Severe haircut woman had talked about "the bridge" blowing up, and I'd just assumed that she was talking about the Golden Gate bridge, but I was wrong. The terrorists had blown up the Bay bridge.
"Why the hell would they blow up the Bay bridge?" I said. "The Golden Gate is the one on all the postcards." Even if you've never been to San Francisco, chances are you know what the Golden Gate looks like: it's that big orange suspension bridge that swoops dramatically from the old military base called the Presidio to Sausalito, where all the cutesy wine-country towns are with their scented candle shops and art galleries. It's picturesque as hell, and it's practically the symbol for the state of California. If you go to the Disneyland California Adventure park, there's a replica of it just past the gates, with a monorail running over it.
So naturally I assumed that if you were going to blow up a bridge in San Francisco, that's the one you'd blow.
"They probably got scared off by all the cameras and stuff," Jolu said. "The National Guard's always checking cars at both ends and there's all those suicide fences and junk all along it." People have been jumping off the Golden Gate since it opened in 1937 -- they stopped counting after the thousandth suicide in 1995.
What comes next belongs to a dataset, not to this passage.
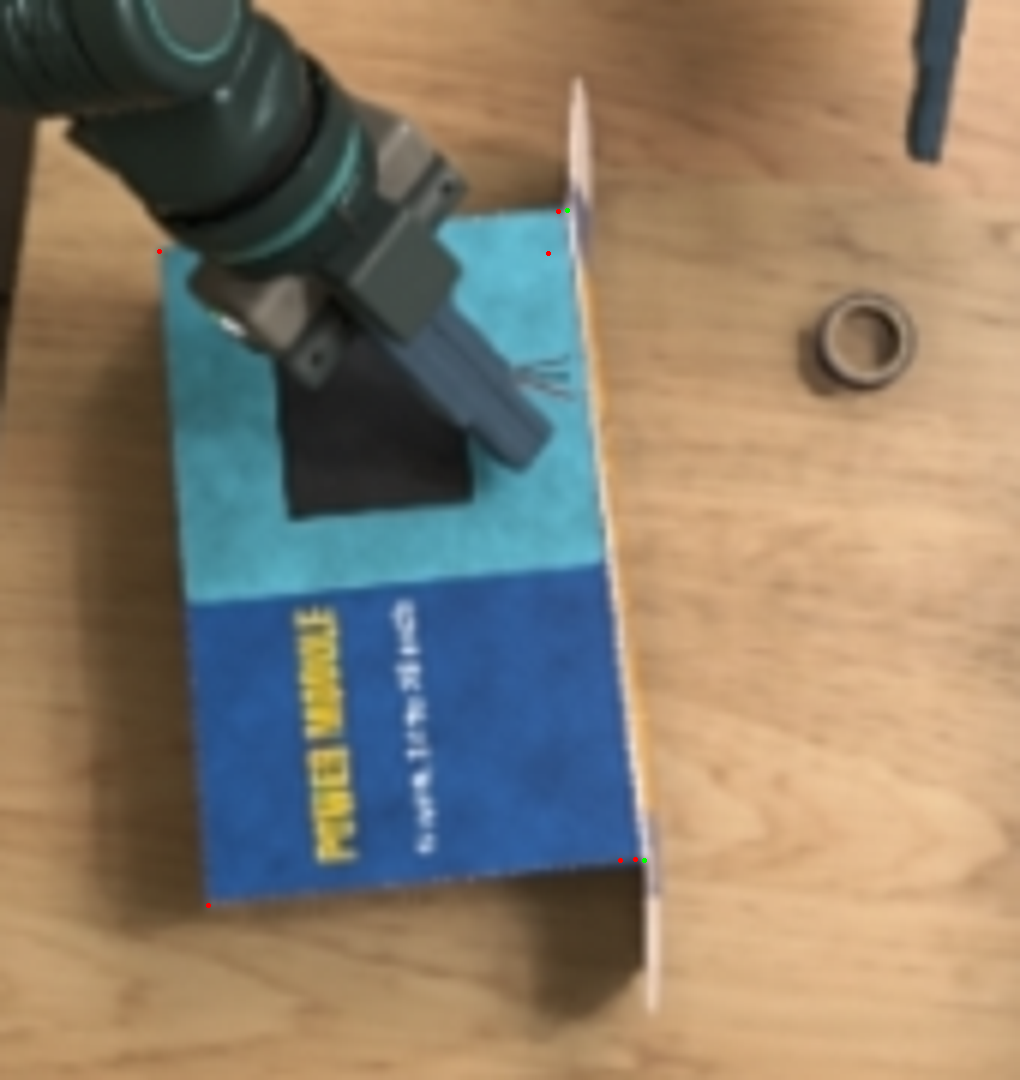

"Yeah," Vanessa said. "Plus the Bay Bridge actually goes somewhere." The Bay Bridge goes from downtown San Francisco to Oakland and thence to Berkeley, the East Bay townships that are home to many of the people who live and work in town. It's one of the only parts of the Bay Area where a normal person can afford a house big enough to really stretch out in, and there's also the university and a bunch of light industry over there. The BART goes under the Bay and connects the two cities, too, but it's the Bay Bridge that sees most of the traffic. The Golden Gate was a nice bridge if you were a tourist or a rich retiree living out in wine country, but it was mostly ornamental. The Bay Bridge is -- was -- San Francisco's work-horse bridge.
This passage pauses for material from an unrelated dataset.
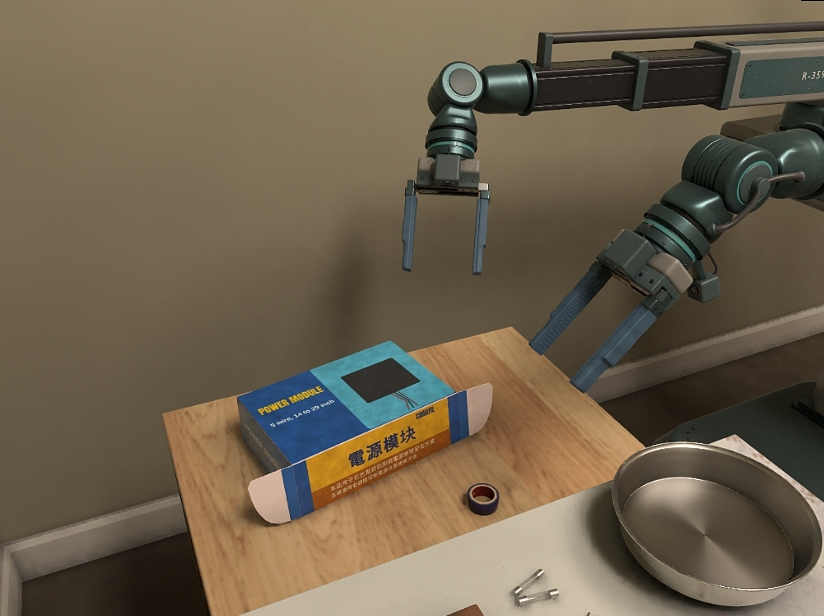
I thought about it for a minute. "You guys are right," I said. "But I don't think that's all of it. We keep acting like terrorists attack landmarks because they hate landmarks. Terrorists don't hate landmarks or bridges or airplanes. They just want to screw stuff up and make people scared. To make terror. So of course they went after the Bay Bridge after the Golden Gate got all those cameras -- after airplanes got all metal-detectored and X-rayed." I thought about it some more, staring blankly at the cars rolling down the street, at the people walking down the sidewalks, at the city all around me. "Terrorists don't hate airplanes or bridges. They love terror." It was so obvious I couldn't believe I'd never thought of it before. I guess that being treated like a terrorist for a few days was enough to clarify my thinking.
The other two were staring at me. "I'm right, aren't I? All this crap, all the X-rays and ID checks, they're all useless, aren't they?"
They nodded slowly.
"Worse than useless," I said, my voice going up and cracking. "Because they ended up with us in prison, with Darryl --" I hadn't thought of Darryl since we sat down and now it came back to me, my friend, missing, disappeared. I stopped talking and ground my jaws together.
"We have to tell our parents," Jolu said.